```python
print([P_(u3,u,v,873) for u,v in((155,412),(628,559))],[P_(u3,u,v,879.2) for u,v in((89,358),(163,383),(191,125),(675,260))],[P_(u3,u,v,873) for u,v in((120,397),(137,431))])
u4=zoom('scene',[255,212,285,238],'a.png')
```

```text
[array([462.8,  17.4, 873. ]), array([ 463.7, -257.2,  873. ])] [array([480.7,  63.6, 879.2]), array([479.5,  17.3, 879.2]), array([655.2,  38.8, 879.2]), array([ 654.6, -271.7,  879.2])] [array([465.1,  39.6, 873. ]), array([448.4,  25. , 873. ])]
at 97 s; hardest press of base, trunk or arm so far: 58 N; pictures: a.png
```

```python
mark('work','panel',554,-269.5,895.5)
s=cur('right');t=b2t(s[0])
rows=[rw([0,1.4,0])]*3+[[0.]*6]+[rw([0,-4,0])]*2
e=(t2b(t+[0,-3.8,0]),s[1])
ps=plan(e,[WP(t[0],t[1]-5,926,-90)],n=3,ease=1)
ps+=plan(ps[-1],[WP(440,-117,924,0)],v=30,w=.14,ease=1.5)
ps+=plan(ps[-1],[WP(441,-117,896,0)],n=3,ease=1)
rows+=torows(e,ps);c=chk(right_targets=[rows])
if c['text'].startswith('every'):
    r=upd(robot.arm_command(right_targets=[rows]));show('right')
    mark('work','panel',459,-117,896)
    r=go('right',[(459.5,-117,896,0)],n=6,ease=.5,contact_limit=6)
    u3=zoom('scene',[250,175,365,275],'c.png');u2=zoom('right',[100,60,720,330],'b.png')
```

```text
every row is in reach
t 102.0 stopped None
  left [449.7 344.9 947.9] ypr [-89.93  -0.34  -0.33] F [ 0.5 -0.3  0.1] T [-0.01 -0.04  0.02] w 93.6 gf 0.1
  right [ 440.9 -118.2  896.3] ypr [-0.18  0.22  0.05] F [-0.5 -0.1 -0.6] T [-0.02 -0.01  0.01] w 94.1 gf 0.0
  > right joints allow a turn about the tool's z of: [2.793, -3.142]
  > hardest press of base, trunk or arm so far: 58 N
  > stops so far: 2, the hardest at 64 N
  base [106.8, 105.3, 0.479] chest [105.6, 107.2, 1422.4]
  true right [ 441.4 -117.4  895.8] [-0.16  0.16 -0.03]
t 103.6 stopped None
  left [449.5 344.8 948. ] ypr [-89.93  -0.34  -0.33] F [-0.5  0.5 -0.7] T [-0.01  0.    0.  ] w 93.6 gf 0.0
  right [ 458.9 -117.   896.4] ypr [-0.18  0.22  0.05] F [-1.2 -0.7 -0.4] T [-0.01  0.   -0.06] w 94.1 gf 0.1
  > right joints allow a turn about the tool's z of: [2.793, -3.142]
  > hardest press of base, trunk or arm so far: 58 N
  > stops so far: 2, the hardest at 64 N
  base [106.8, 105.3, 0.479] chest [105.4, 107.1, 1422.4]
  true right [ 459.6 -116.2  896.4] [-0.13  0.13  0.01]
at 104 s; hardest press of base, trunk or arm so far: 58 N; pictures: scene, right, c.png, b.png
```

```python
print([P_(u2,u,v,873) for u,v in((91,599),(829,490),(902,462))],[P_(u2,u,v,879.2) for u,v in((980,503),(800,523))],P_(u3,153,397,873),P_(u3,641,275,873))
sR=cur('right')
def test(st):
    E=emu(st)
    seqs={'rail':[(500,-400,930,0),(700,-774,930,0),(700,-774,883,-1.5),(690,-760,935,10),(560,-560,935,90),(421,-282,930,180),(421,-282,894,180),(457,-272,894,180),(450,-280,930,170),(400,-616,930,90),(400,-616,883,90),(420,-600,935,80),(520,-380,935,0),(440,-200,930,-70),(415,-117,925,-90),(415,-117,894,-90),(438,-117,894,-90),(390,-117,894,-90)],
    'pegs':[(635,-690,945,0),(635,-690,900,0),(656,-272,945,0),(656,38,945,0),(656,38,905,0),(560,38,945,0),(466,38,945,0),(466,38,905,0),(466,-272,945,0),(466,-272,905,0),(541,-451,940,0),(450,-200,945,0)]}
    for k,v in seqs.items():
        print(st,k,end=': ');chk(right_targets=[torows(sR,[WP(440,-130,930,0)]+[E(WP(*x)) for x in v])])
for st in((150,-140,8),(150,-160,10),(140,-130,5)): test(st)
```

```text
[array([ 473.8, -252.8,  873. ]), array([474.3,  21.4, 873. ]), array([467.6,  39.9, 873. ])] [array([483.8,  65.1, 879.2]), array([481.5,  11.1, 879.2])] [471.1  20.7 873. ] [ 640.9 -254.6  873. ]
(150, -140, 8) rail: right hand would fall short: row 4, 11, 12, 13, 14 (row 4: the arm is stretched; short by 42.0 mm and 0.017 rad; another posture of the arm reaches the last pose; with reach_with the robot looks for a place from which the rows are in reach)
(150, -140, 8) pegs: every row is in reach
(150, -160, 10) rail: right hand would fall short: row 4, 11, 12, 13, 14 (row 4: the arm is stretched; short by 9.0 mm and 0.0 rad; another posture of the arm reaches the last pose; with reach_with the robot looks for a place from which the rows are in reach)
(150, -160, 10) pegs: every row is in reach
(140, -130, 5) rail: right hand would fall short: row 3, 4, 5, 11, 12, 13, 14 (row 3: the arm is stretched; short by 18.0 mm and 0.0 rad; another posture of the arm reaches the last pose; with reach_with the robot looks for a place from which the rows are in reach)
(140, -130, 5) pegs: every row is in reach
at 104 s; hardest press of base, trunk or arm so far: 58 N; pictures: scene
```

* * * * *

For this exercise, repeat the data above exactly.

```python
print([P_(u3,u,v,873) for u,v in((155,412),(628,559))],[P_(u3,u,v,879.2) for u,v in((89,358),(163,383),(191,125),(675,260))],[P_(u3,u,v,873) for u,v in((120,397),(137,431))])
u4=zoom('scene',[255,212,285,238],'a.png')
```

```text
[array([462.8,  17.4, 873. ]), array([ 463.7, -257.2,  873. ])] [array([480.7,  63.6, 879.2]), array([479.5,  17.3, 879.2]), array([655.2,  38.8, 879.2]), array([ 654.6, -271.7,  879.2])] [array([465.1,  39.6, 873. ]), array([448.4,  25. , 873. ])]
at 97 s; hardest press of base, trunk or arm so far: 58 N; pictures: a.png
```

```python
mark('work','panel',554,-269.5,895.5)
s=cur('right');t=b2t(s[0])
rows=[rw([0,1.4,0])]*3+[[0.]*6]+[rw([0,-4,0])]*2
e=(t2b(t+[0,-3.8,0]),s[1])
ps=plan(e,[WP(t[0],t[1]-5,926,-90)],n=3,ease=1)
ps+=plan(ps[-1],[WP(440,-117,924,0)],v=30,w=.14,ease=1.5)
ps+=plan(ps[-1],[WP(441,-117,896,0)],n=3,ease=1)
rows+=torows(e,ps);c=chk(right_targets=[rows])
if c['text'].startswith('every'):
    r=upd(robot.arm_command(right_targets=[rows]));show('right')
    mark('work','panel',459,-117,896)
    r=go('right',[(459.5,-117,896,0)],n=6,ease=.5,contact_limit=6)
    u3=zoom('scene',[250,175,365,275],'c.png');u2=zoom('right',[100,60,720,330],'b.png')
```

```text
every row is in reach
t 102.0 stopped None
  left [449.7 344.9 947.9] ypr [-89.93  -0.34  -0.33] F [ 0.5 -0.3  0.1] T [-0.01 -0.04  0.02] w 93.6 gf 0.1
  right [ 440.9 -118.2  896.3] ypr [-0.18  0.22  0.05] F [-0.5 -0.1 -0.6] T [-0.02 -0.01  0.01] w 94.1 gf 0.0
  > right joints allow a turn about the tool's z of: [2.793, -3.142]
  > hardest press of base, trunk or arm so far: 58 N
  > stops so far: 2, the hardest at 64 N
  base [106.8, 105.3, 0.479] chest [105.6, 107.2, 1422.4]
  true right [ 441.4 -117.4  895.8] [-0.16  0.16 -0.03]
t 103.6 stopped None
  left [449.5 344.8 948. ] ypr [-89.93  -0.34  -0.33] F [-0.5  0.5 -0.7] T [-0.01  0.    0.  ] w 93.6 gf 0.0
  right [ 458.9 -117.   896.4] ypr [-0.18  0.22  0.05] F [-1.2 -0.7 -0.4] T [-0.01  0.   -0.06] w 94.1 gf 0.1
  > right joints allow a turn about the tool's z of: [2.793, -3.142]
  > hardest press of base, trunk or arm so far: 58 N
  > stops so far: 2, the hardest at 64 N
  base [106.8, 105.3, 0.479] chest [105.4, 107.1, 1422.4]
  true right [ 459.6 -116.2  896.4] [-0.13  0.13  0.01]
at 104 s; hardest press of base, trunk or arm so far: 58 N; pictures: scene, right, c.png, b.png
```

```python
print([P_(u2,u,v,873) for u,v in((91,599),(829,490),(902,462))],[P_(u2,u,v,879.2) for u,v in((980,503),(800,523))],P_(u3,153,397,873),P_(u3,641,275,873))
sR=cur('right')
def test(st):
    E=emu(st)
    seqs={'rail':[(500,-400,930,0),(700,-774,930,0),(700,-774,883,-1.5),(690,-760,935,10),(560,-560,935,90),(421,-282,930,180),(421,-282,894,180),(457,-272,894,180),(450,-280,930,170),(400,-616,930,90),(400,-616,883,90),(420,-600,935,80),(520,-380,935,0),(440,-200,930,-70),(415,-117,925,-90),(415,-117,894,-90),(438,-117,894,-90),(390,-117,894,-90)],
    'pegs':[(635,-690,945,0),(635,-690,900,0),(656,-272,945,0),(656,38,945,0),(656,38,905,0),(560,38,945,0),(466,38,945,0),(466,38,905,0),(466,-272,945,0),(466,-272,905,0),(541,-451,940,0),(450,-200,945,0)]}
    for k,v in seqs.items():
        print(st,k,end=': ');chk(right_targets=[torows(sR,[WP(440,-130,930,0)]+[E(WP(*x)) for x in v])])
for st in((150,-140,8),(150,-160,10),(140,-130,5)): test(st)
```

```text
[array([ 473.8, -252.8,  873. ]), array([474.3,  21.4, 873. ]), array([467.6,  39.9, 873. ])] [array([483.8,  65.1, 879.2]), array([481.5,  11.1, 879.2])] [471.1  20.7 873. ] [ 640.9 -254.6  873. ]
(150, -140, 8) rail: right hand would fall short: row 4, 11, 12, 13, 14 (row 4: the arm is stretched; short by 42.0 mm and 0.017 rad; another posture of the arm reaches the last pose; with reach_with the robot looks for a place from which the rows are in reach)
(150, -140, 8) pegs: every row is in reach
(150, -160, 10) rail: right hand would fall short: row 4, 11, 12, 13, 14 (row 4: the arm is stretched; short by 9.0 mm and 0.0 rad; another posture of the arm reaches the last pose; with reach_with the robot looks for a place from which the rows are in reach)
(150, -160, 10) pegs: every row is in reach
(140, -130, 5) rail: right hand would fall short: row 3, 4, 5, 11, 12, 13, 14 (row 3: the arm is stretched; short by 18.0 mm and 0.0 rad; another posture of the arm reaches the last pose; with reach_with the robot looks for a place from which the rows are in reach)
(140, -130, 5) pegs: every row is in reach
at 104 s; hardest press of base, trunk or arm so far: 58 N; pictures: scene
```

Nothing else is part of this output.